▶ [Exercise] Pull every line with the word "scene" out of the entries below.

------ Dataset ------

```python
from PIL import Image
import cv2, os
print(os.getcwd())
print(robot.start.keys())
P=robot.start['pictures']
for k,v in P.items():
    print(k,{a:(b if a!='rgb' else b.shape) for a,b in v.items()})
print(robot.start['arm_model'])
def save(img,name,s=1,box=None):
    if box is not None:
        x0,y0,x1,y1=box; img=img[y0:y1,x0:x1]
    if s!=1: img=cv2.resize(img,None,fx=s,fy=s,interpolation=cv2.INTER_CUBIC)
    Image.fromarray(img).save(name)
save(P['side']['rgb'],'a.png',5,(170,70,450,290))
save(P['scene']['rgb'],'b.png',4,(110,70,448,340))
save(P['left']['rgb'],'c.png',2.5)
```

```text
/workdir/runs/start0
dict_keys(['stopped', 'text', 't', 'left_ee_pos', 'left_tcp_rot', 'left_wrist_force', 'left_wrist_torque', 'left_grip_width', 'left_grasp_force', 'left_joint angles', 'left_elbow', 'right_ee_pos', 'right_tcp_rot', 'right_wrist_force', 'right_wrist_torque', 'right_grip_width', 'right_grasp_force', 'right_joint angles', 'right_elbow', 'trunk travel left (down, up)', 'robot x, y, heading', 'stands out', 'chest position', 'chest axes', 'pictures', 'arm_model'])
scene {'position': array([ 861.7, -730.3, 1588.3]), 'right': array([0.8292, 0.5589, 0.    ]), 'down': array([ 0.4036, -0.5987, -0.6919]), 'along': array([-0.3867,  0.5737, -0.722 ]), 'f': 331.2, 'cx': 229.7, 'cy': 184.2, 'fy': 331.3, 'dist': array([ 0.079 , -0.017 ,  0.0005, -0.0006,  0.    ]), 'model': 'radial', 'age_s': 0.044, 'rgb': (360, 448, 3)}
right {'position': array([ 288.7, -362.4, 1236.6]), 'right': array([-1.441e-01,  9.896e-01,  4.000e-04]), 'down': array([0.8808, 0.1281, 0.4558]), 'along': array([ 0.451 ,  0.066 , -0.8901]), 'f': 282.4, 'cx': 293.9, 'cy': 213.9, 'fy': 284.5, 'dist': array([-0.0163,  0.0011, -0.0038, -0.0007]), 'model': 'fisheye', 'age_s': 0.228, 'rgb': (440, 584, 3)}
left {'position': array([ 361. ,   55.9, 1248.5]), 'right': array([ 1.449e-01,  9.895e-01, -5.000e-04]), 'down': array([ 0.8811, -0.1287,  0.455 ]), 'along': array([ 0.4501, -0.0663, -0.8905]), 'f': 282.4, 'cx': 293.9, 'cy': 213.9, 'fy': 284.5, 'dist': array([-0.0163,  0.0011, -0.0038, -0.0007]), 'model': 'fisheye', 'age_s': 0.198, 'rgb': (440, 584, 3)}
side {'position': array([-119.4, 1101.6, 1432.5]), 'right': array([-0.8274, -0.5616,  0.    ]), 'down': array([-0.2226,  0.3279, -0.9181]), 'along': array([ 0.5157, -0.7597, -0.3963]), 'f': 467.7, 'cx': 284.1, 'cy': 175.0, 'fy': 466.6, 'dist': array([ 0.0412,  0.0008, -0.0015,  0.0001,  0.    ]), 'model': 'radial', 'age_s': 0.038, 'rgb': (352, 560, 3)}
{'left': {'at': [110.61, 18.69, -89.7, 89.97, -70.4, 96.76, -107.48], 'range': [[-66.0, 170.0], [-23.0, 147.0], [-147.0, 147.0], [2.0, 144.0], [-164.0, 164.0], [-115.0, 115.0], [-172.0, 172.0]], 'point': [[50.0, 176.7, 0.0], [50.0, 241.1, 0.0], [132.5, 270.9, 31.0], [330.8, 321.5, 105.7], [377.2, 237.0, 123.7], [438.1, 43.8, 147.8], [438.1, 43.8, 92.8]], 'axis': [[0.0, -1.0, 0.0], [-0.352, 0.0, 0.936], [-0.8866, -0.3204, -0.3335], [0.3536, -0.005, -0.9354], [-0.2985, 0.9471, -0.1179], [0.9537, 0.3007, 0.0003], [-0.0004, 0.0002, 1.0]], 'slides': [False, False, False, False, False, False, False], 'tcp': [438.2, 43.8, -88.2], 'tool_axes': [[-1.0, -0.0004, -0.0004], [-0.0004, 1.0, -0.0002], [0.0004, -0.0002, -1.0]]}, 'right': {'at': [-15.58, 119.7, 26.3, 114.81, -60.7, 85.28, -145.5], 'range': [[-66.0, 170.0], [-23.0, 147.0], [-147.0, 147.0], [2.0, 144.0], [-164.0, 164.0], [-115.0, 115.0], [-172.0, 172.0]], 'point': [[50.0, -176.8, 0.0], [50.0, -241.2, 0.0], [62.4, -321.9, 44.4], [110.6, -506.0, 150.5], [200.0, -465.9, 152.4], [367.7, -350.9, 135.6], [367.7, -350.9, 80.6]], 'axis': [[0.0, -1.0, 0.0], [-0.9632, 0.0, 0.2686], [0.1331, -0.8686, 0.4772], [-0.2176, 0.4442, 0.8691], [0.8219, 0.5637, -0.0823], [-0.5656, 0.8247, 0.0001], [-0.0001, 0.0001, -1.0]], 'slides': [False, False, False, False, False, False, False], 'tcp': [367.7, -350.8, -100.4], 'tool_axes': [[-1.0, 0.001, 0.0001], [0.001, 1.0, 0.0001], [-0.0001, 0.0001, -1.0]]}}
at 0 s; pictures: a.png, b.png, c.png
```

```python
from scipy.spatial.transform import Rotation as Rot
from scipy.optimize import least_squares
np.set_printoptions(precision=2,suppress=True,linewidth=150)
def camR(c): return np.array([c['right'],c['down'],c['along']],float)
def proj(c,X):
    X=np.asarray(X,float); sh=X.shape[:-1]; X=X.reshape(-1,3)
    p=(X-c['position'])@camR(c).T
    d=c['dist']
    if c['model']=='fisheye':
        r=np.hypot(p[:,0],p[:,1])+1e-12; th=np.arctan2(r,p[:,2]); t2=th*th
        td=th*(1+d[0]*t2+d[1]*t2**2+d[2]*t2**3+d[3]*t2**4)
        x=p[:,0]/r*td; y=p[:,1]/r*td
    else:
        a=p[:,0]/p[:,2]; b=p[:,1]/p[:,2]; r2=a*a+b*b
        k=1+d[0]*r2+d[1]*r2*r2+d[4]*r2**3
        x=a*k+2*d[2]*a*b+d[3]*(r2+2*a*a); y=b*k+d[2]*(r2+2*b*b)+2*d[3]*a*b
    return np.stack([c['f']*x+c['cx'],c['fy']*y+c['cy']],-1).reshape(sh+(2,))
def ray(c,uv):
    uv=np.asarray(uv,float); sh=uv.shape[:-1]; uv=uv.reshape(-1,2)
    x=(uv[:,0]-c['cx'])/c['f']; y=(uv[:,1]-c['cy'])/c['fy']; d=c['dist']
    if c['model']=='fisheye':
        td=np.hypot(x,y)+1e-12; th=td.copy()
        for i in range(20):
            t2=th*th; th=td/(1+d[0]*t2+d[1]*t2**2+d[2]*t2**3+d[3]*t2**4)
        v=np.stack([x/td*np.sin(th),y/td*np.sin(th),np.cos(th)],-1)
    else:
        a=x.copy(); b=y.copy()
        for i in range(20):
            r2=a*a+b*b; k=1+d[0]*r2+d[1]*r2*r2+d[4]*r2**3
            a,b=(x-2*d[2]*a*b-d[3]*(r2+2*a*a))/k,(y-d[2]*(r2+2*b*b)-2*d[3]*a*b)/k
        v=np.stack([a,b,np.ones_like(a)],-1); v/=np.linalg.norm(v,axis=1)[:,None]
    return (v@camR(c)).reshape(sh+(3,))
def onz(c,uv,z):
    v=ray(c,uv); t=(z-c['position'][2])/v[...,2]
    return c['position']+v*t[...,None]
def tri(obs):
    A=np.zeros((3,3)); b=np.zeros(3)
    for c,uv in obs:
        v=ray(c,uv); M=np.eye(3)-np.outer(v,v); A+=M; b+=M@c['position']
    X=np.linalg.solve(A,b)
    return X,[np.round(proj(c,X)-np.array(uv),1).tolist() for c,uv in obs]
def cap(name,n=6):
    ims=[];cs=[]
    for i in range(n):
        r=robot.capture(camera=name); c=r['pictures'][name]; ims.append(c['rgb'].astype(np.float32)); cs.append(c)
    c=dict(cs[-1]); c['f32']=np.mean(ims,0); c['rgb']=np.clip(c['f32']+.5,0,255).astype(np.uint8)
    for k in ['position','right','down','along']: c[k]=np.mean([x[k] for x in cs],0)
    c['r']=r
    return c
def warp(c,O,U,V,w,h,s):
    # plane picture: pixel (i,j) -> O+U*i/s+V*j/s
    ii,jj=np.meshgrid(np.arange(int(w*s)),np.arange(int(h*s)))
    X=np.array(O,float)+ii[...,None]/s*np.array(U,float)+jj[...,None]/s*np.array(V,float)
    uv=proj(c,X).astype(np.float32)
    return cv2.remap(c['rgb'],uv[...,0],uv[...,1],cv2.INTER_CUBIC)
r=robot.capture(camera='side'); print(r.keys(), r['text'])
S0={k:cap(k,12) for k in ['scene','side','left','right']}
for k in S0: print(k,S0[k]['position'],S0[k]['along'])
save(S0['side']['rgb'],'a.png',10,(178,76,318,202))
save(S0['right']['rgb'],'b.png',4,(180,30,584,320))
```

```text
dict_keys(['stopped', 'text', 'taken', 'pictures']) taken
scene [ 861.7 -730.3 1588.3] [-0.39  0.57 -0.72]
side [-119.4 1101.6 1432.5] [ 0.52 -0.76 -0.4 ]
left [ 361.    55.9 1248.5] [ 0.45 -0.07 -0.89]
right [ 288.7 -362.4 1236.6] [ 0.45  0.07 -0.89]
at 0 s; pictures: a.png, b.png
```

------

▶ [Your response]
save(P['scene']['rgb'],'b.png',4,(110,70,448,340))
scene {'position': array([ 861.7, -730.3, 1588.3]), 'right': array([0.8292, 0.5589, 0.    ]), 'down': array([ 0.4036, -0.5987, -0.6919]), 'along': array([-0.3867,  0.5737, -0.722 ]), 'f': 331.2, 'cx': 229.7, 'cy': 184.2, 'fy': 331.3, 'dist': array([ 0.079 , -0.017 ,  0.0005, -0.0006,  0.    ]), 'model': 'radial', 'age_s': 0.044, 'rgb': (360, 448, 3)}
S0={k:cap(k,12) for k in ['scene','side','left','right']}
scene [ 861.7 -730.3 1588.3] [-0.39  0.57 -0.72]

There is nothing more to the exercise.